The ease of collection and the increasing availability of large data stores has led to demands for improved methods for analyzing these data and deriving significant knowledge that maybe latent in these data stores. In particular there is hope that the use of new analytical techniques in connection with "data trawling", or data mining operations may reveal hidden relationships that lie buried within these data sets. This research investigates various techniques for the task of discovering relevant features and inference rules from data sets. Following the three steps of a knowledge extraction process, namely pre-processing (feature selection), rule discovery process, and post-processing (rule refinement), the research attempts to address some current difficulties in these three steps and introduces and integrates a °market trading' technique with existing techniques from the field of knowledge discovery and refinement with respect to data mining.
In connection with the pre-processing, a feature selection approach that employs neural networks is presented, and three associated pruning schemes that make automatic selection of the pruning threshold are proposed. The proposed neural network techniques are evaluated and compared with the x2-statistic-based discretization algorithm, called Chi2, by experimenting with six practical applications.
The Chi2 algorithm is investigated as a technique for solving problems in intelligent spatial information systems and fuzzy systems. The case studies show that the Chi2-based spatial data filtering can successfully reduce the number of spatial data items and the number of features, and therefore neural network computation can be efficiently performed. A novel approach of employing the Chi2 algorithm to select membership functions for fuzzy systems is proposed.

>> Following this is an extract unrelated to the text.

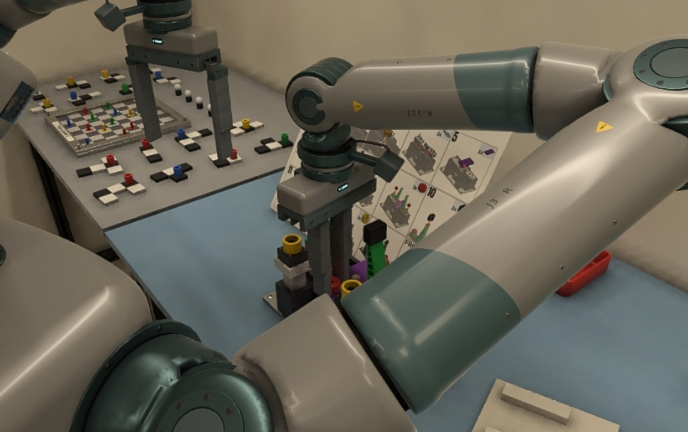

In connection with the applications of fuzzy neural networks (FuNN models), three experimental examinations are demonstrated that an automatic selection of the number and widths of the membership functions by the Chi2-based membership function selection method can lead to the improvement of the generalization ability of FuNN fuzzy neural networks.

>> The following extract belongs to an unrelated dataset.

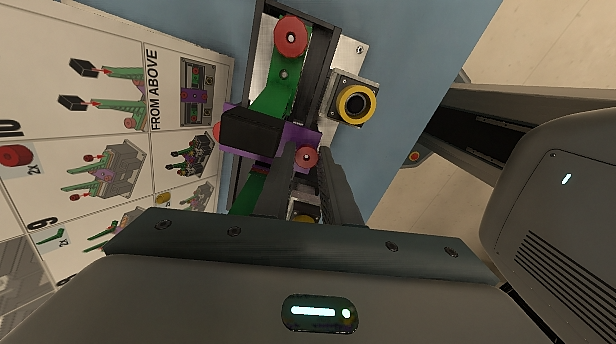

In connection with the rule discovery and refinement process, a novel market-based rule learning (MBRL) system is developed and its capability of evolving and refining rules is investigated. a classifier system-inspired model, it introduces a novel element by importing existing rule sets generated by other rule extraction techniques into the system. This basic change not only makes the RL system begin with pre-established rule sets with a relatively limited complexity, rather than a random set, but also enhances the likelihood of being able to interpret the evolved rules.
Moreover, the MBRL system produces various modifications in each of the layers of the structure. With the modifications introduced by the MBRL system, the problems existing in current classifier systems can be solved or lessened.
In this research, the MBRL system is proposed as a post-processing tool to be used with fuzzy neural networks (FuNN models) and the fuzzy neural network rule extraction technique, ReFuNN, in order to provide a general framework for fuzzy inference-based rule discovery. Similarly, as a post-processing tool, the MBRL system is also proposed to be used with feedforward neural networks, and the feed-forward neural network rule extraction technique, NeuroLinear, in order to improve the quality of extracted rules from feed-forward neural networks. The experimental results show that the MBRL system is a potentially useful additional tool that can be used to refine (fuzzy) neural network extracted rules and possibly discover and add some new, better performance rules. As a result, it can lead to improved performance by increasing the accuracy of the rule inference performance and/or improving the comprehensibility of the rules.
By illustrating how the MBRL system succeeded in finding solutions for six learning examples from scratch, the MBRL system is shown to have potential as an alternative generic learning technique that can be used to complement, or be used as an alternative to, conventional connectionist models to accomplish complex computational tasks.